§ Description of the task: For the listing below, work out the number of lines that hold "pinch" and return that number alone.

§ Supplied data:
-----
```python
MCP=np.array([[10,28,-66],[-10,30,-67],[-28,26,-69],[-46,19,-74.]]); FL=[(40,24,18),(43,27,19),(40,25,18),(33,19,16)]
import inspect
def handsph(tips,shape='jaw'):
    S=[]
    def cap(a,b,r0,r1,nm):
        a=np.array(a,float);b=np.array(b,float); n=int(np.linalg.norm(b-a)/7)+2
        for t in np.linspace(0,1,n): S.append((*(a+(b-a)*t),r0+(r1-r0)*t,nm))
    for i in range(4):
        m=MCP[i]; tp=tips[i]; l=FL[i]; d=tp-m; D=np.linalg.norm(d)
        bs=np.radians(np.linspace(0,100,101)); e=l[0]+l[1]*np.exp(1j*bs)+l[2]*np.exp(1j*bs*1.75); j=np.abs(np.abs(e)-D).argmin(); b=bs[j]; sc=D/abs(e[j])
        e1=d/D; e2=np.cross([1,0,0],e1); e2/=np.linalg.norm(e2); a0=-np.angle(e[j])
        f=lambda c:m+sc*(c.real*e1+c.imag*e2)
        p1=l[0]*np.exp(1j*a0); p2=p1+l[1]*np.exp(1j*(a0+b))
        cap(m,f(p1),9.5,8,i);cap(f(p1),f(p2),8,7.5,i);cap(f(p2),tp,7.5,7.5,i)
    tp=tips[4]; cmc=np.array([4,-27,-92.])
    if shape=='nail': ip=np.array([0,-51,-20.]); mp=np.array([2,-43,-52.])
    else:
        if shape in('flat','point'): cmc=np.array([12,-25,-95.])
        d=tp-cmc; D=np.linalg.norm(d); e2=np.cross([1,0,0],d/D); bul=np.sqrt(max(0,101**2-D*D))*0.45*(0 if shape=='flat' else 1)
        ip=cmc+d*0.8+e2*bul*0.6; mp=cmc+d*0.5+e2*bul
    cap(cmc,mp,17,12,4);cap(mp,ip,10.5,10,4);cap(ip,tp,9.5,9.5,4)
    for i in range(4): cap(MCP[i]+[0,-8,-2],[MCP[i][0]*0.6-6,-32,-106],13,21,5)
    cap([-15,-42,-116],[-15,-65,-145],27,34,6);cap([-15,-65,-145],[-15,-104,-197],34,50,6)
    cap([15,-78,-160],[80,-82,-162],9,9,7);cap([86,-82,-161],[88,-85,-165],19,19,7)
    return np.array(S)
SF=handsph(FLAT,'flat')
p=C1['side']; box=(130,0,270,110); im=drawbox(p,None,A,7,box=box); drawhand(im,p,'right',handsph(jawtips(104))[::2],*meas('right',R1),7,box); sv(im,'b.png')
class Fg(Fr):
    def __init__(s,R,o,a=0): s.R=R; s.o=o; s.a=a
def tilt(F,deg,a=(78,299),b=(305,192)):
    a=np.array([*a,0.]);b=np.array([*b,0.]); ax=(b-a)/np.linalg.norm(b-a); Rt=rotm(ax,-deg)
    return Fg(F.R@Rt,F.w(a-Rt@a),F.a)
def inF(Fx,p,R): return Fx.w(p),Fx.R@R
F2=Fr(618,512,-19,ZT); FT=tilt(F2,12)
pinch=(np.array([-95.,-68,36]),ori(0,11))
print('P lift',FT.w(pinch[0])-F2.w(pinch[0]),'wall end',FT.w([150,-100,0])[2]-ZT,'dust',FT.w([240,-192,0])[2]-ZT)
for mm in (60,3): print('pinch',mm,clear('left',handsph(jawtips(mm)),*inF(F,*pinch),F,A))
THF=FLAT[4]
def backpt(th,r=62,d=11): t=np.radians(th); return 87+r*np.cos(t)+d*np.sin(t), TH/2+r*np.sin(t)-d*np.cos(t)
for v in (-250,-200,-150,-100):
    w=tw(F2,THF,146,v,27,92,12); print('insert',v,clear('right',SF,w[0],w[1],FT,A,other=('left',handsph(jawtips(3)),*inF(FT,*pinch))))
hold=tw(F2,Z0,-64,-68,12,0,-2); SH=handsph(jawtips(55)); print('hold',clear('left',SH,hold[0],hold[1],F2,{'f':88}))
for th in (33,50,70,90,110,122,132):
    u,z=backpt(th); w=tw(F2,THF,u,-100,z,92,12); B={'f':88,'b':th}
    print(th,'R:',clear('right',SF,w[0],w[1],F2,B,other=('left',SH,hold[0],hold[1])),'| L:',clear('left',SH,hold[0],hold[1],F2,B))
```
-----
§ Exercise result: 4